Now, however, corporate managers and auditors will have to examine internal
controls at a level of detail they never previously imagined. "Personal
liability has a dramatic effect on attention," says Ed Berko, a
principal at TRIAD Consulting Partners. "They're going to dig in more
and drill down more because their signatures are on it. They're going to say:
'I want to know this or that about the structure of the derivative, the risks
it's hedging, the model being used for its mark-to-market, its hedge
effectiveness over time, the management and procedural controls between the
front and back offices, and the conformance with trading policies and limits.
Are we covered on this? Explain it to me.'" SOX Requirements for
Derivatives Users
Corporate treasurers who are infrequent users of derivatives may
not have adequate systems, controls and processes in place. They may also be
unaware of the leverage implicit in the transactions, and could end up with
transactions that have a huge negative impact on their financial statements. SOX requires that an independent financial expert be part of the
audit committee. In most cases, this requires a person who has a strong
background in derivatives and derivative accounting - a combination typically
found in only the largest accounting firms. This expert should develop a statement that specifies what
hedging techniques and instruments should be used to support the company's
strategy. This involves detailed descriptions of the company's risk appetite,
forecasted transactions, partial term hedges and other issues. "Without
it," says Nicolas Olea, a financial risk management partner at KPMG's
Risk Advisory Service, "the company's risk policy is often left to the
whims of treasury officials, who could pursue policies that are at odds with
the board's wishes." The new legislation is likely to set additional burdens on the
already overburdened shoulders of treasury staffs. Those who have taken steps
to automate their treasury processes will find these burdens easier to bear.
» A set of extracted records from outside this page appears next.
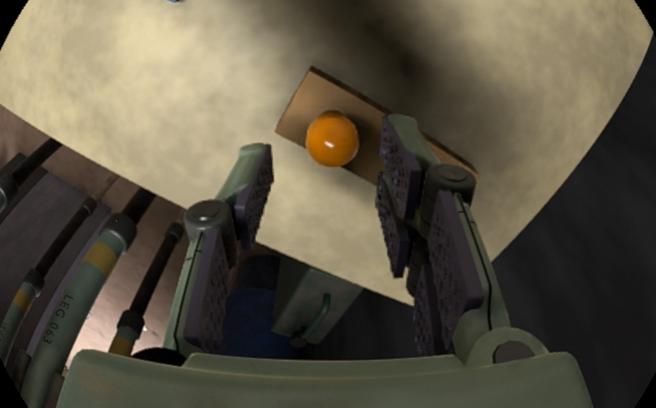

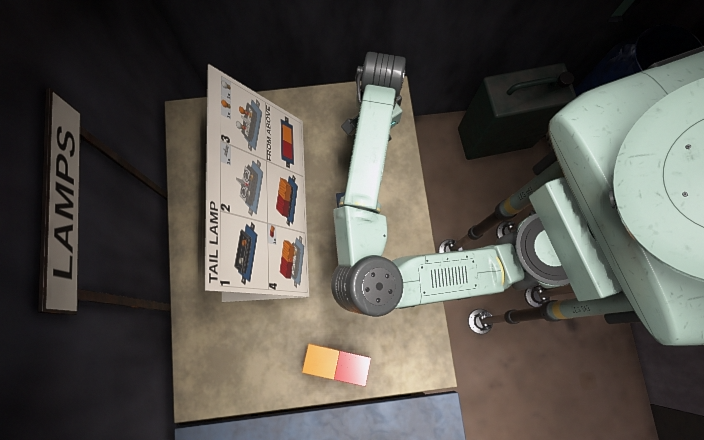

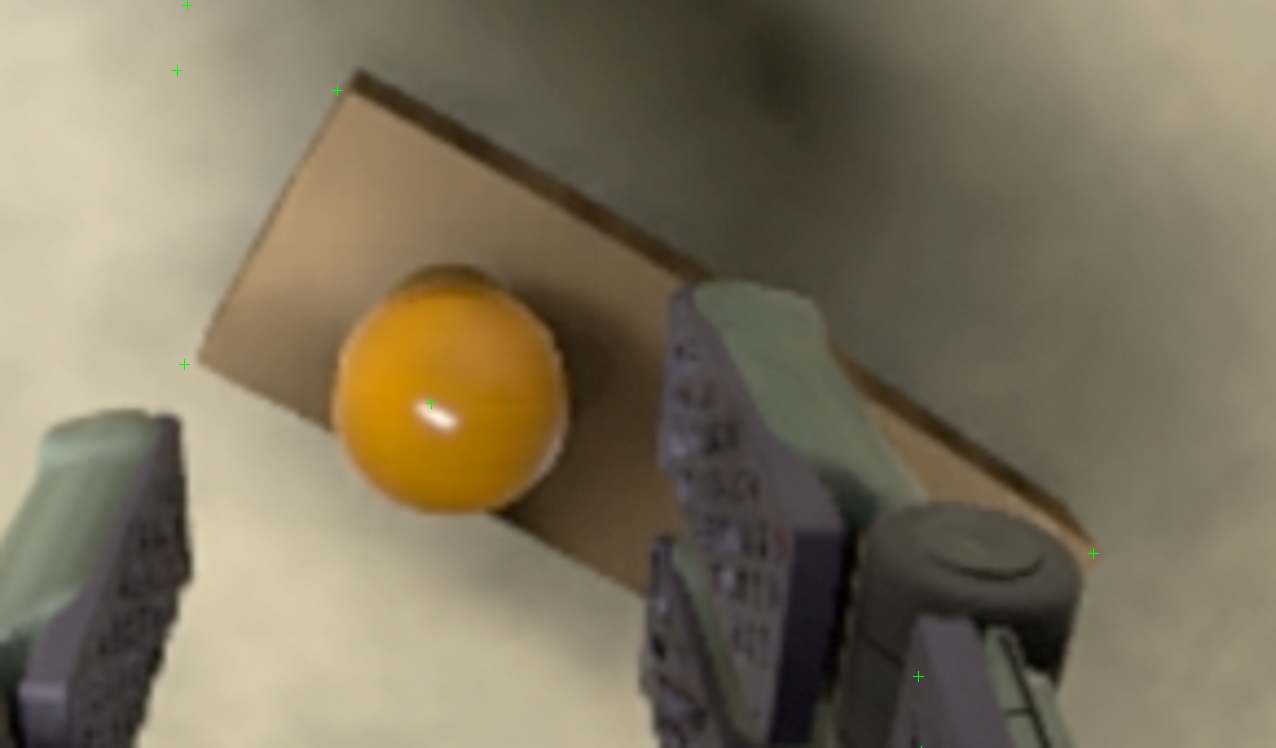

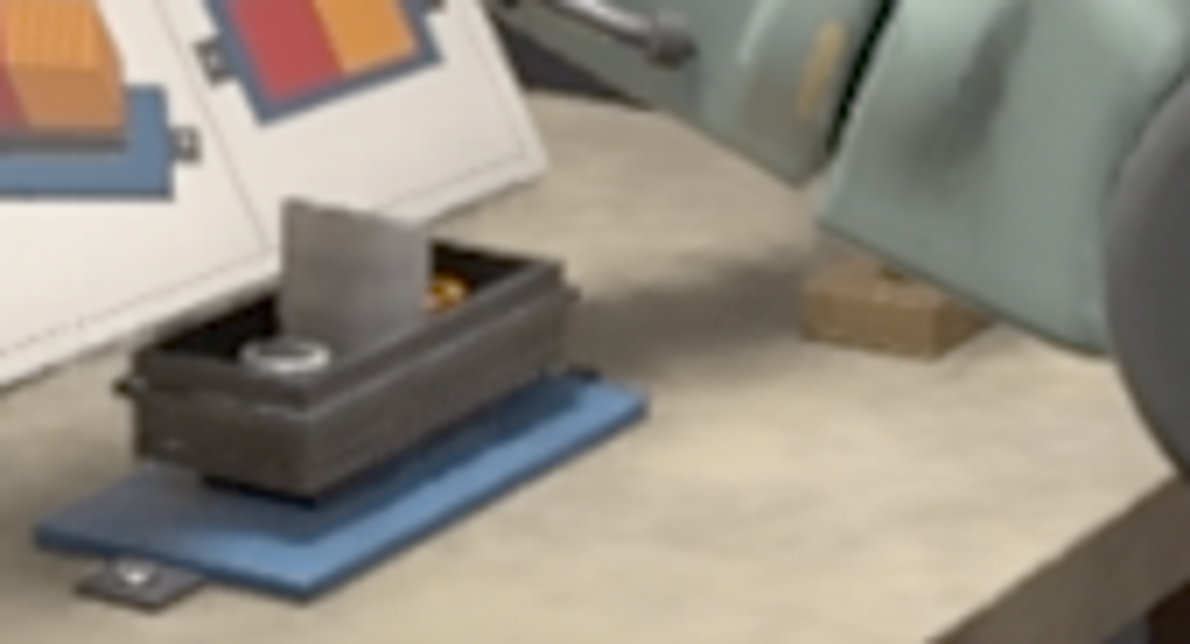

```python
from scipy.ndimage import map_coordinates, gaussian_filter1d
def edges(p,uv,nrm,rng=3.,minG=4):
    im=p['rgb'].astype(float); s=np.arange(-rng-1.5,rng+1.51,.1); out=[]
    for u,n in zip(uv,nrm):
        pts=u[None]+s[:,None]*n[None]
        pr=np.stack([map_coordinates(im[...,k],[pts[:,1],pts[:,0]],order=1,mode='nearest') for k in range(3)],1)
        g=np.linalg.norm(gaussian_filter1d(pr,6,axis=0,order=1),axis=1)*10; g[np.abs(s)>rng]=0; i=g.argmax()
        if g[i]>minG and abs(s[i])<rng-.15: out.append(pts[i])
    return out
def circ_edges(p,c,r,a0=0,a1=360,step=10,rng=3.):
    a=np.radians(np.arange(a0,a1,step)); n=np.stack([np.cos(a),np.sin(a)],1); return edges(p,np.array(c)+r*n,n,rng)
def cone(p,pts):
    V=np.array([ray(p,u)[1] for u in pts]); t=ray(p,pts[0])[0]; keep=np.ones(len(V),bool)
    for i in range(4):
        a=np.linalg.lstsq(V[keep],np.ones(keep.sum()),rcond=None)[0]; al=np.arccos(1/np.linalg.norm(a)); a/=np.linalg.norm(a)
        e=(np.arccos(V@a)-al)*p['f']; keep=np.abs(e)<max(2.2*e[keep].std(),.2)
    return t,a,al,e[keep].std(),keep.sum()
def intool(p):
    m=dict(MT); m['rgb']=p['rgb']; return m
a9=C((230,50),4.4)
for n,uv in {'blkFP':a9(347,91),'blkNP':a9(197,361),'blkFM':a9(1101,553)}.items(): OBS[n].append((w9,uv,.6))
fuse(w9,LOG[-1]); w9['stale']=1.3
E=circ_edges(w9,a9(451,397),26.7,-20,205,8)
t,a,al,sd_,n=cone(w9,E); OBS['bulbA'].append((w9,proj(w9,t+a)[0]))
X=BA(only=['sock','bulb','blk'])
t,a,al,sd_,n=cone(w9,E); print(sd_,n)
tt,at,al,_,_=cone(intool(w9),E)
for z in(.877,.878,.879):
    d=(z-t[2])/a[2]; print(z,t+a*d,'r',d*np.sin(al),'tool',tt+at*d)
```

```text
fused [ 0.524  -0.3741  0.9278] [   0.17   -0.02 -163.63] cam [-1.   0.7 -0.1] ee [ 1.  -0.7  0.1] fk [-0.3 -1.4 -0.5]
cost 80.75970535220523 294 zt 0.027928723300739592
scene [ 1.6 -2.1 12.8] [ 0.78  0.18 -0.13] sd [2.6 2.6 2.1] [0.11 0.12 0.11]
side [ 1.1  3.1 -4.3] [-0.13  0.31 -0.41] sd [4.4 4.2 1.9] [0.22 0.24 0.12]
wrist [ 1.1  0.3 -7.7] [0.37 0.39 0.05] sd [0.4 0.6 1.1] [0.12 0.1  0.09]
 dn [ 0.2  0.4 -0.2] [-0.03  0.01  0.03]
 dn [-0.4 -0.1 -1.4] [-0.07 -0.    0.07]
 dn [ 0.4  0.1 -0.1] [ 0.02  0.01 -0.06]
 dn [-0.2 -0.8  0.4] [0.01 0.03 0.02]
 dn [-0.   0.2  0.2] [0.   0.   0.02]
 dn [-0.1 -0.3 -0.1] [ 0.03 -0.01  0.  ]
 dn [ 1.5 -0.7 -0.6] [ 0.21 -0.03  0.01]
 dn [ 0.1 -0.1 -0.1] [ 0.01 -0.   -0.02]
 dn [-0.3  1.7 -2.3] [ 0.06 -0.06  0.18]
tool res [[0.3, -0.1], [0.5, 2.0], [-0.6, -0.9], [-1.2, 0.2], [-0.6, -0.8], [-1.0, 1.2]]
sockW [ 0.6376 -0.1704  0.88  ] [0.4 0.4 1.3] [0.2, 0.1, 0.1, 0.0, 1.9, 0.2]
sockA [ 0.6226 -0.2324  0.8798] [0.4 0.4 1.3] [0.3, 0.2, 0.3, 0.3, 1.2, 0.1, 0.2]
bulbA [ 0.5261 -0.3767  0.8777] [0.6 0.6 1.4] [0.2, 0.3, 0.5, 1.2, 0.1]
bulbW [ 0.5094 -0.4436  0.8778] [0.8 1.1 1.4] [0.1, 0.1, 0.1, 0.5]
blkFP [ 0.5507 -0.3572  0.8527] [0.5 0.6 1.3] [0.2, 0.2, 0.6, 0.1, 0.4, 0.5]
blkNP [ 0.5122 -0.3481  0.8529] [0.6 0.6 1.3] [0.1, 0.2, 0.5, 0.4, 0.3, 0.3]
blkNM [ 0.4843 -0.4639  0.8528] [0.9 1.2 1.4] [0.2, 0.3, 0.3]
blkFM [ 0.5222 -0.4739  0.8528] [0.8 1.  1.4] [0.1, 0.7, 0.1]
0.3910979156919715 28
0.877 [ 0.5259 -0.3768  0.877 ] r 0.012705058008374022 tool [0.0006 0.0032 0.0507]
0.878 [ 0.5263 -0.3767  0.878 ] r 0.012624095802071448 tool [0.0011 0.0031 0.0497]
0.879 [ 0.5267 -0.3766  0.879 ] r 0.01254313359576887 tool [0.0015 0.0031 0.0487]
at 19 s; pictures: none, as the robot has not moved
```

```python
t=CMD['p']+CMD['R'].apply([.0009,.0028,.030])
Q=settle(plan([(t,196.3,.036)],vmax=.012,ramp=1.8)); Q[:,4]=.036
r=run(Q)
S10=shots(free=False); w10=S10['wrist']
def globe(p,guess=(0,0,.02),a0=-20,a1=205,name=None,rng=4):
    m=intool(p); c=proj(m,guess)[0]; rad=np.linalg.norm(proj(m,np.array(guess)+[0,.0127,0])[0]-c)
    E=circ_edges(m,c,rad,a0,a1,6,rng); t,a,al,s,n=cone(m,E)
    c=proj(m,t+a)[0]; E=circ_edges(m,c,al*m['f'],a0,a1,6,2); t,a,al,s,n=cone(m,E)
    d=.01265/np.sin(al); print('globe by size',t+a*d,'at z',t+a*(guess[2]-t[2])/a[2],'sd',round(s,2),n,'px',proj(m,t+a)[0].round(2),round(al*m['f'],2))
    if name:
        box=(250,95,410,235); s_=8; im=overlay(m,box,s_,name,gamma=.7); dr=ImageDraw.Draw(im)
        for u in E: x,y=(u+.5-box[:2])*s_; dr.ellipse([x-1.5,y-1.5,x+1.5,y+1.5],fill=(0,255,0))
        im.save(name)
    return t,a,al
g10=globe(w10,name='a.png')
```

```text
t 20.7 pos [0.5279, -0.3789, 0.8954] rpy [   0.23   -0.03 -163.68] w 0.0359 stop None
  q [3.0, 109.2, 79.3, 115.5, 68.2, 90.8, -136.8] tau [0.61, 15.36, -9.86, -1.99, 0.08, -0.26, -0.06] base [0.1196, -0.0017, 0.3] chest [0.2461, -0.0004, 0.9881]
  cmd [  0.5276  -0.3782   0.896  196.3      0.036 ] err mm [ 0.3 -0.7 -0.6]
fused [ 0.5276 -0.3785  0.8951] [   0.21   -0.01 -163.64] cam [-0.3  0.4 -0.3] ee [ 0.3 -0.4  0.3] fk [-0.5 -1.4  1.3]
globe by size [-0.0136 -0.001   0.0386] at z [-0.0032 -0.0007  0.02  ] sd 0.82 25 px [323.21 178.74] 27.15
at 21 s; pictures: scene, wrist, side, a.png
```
Treasuries that created a proper treasury workflow and reviewed their
policies and procedures for FAS 133 will be way ahead of the game. But those
who still rely on manual processes may find themselves looking a second time
at the true costs associated with manual transactions. How to Price a
Derivatives Transaction
One of the most critical tasks facing derivative users is to
upgrade the way they price derivatives transactions. In many cases,
determining the price of a derivatives transaction is more involved than
simply checking a Bloomberg screen. When you qualify for hedge accounting, you can create an
offsetting adjustment to your exposure. But with or without hedge accounting,
your derivatives will be going on the balance sheet. Many corporate
treasuries don't bother to check valuations frequently once a transaction is
booked as a hedge. That could be a big mistake. Brett Friedman, a partner at
Risk Capital Management, recommends running a mark-to-market on all
derivatives transactions - hedges or not - at least once a week to help
treasury officials understand exactly where they stand. Treasurers that try to perform mark-to-market valuations on
their positions could be leaving themselves wide open to big mistakes.
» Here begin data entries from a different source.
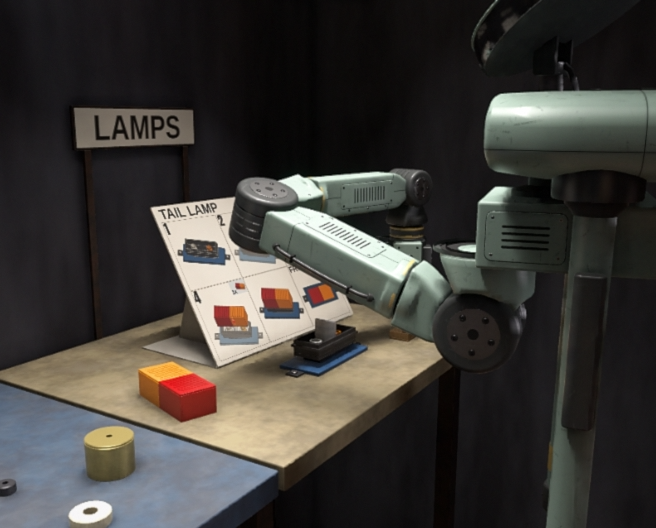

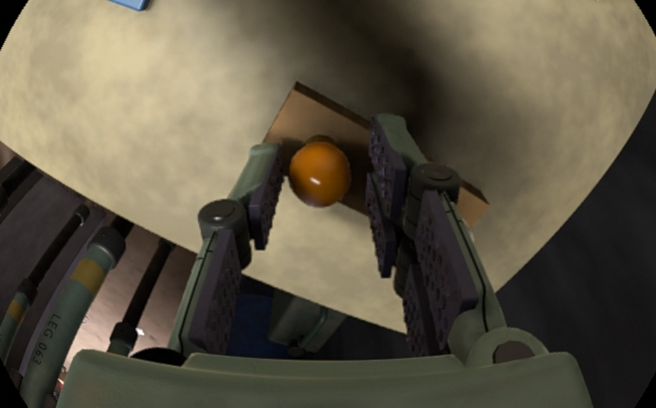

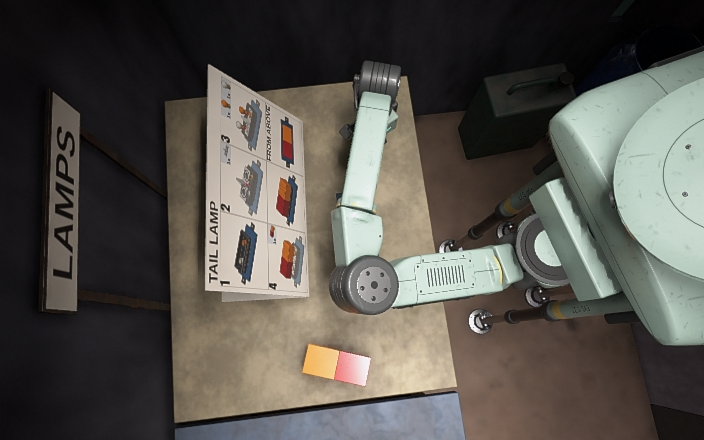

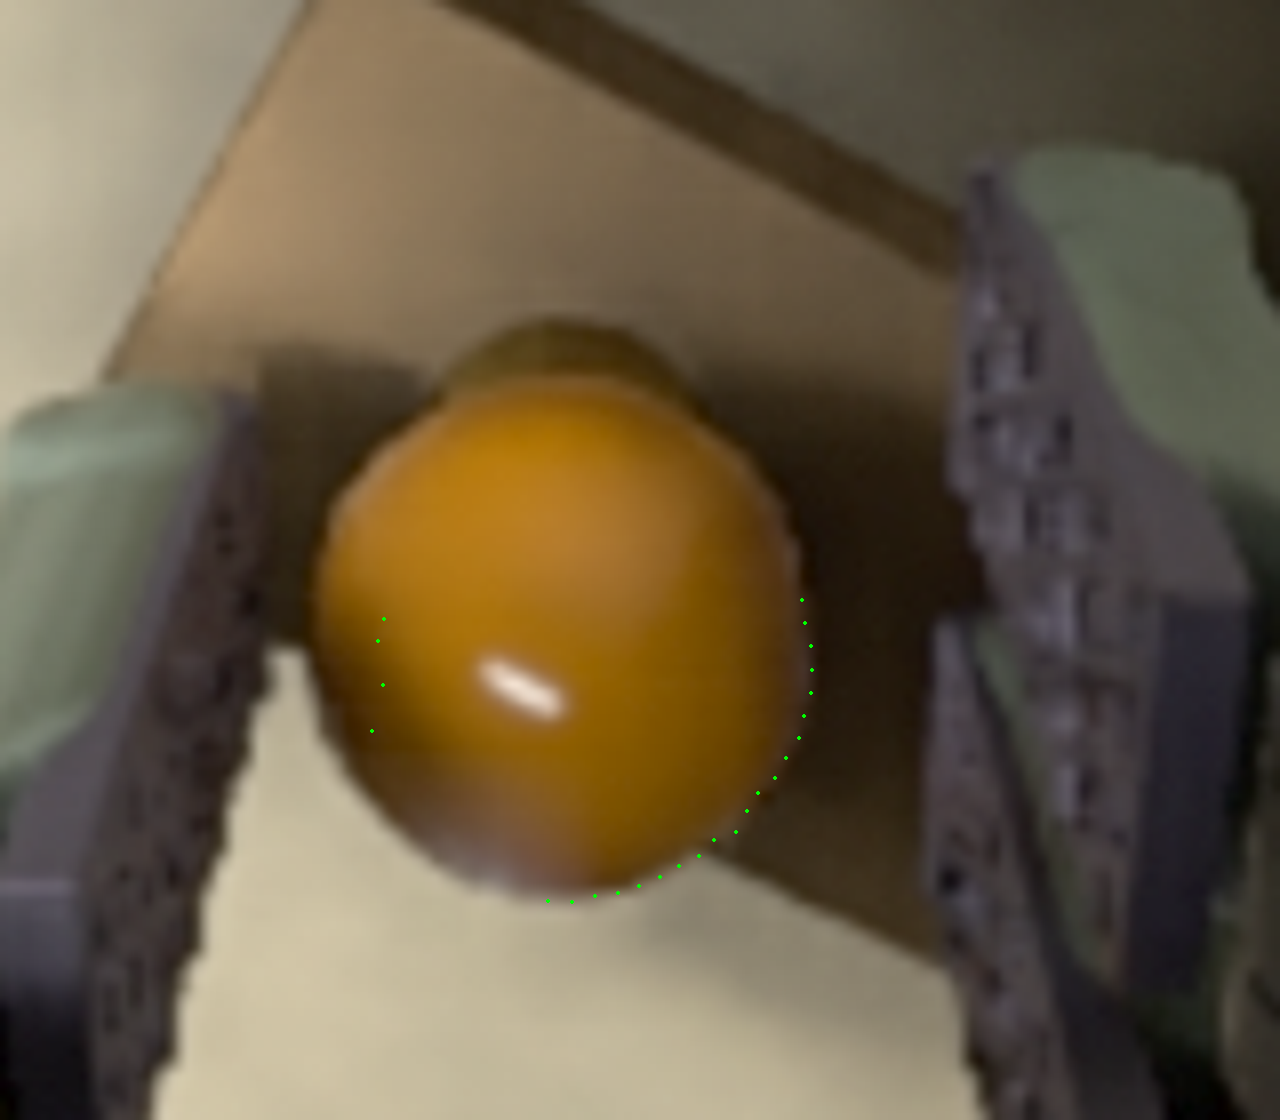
"There's a lot of bad mark-to-market in corporate treasuries
today," says Jeff Wallace, President of Greenwich Treasury Advisors.
"It's not intentionally bad, but people are trying to do it on a quick and
dirty basis. Very few places outside Wall Street have the correct valuation
tools in place." One common method treasurers use to price a derivative
is to simply call up the bank that sold them the instrument. That technique
may or may not violate the spirit of the SOX legislation. If your auditor
feels there's some deficiency in the way you get a quote, it won't pass. But that, of course, depends on how much is at stake. An auditor
is less likely to drill down if the financial exposure is minor. Big
exposures, however, are bound to bring big scrutiny. Even a single swap that
covers 20 percent of your debt could raise serious valuation concerns in an
audit. Price Valuations:
from Banks and the Manual Route
Relying on bank valuations leaves you open to another problem:
they might not be available by the reporting dates. Corporate treasuries
should develop internal models and a quick price impugnation process to
bridge any material discrepancies. Treasurers are much better off calling up several banks to get a
price. Bankers, however, are increasingly concerned about liability issues
associated with pricing derivatives transactions and may not want to give an
auditable price. Another alternative is to buy off-the-shelf models and mark the
positions to the model. To justify this approach, however, you'll have to
document answers to several questions: What are the calculations that go into
the model? Who validates those calculations? What procedures and controls are
used when somebody in-house uses the model to get a price? Manual efforts like these can certainly be made to fit within
the guidelines of Sarbanes-Oxley. If you use the same model or call the same
banker every time, and the process is consistent, reviewable and auditable,
it may pass muster. But setting up a manual system that gives you auditable,
transparent results is only one part of the challenge. You'll also have to
establish some way to monitor that system periodically to make sure it's working. If you take the manual route, you'll have to go to great lengths
to get around the inherent limitations of spreadsheets. You'll have to find a
way to ensure that trades are entered and backed up properly. And you'll have
to find ways to establish some kind of audit trail when changes are made.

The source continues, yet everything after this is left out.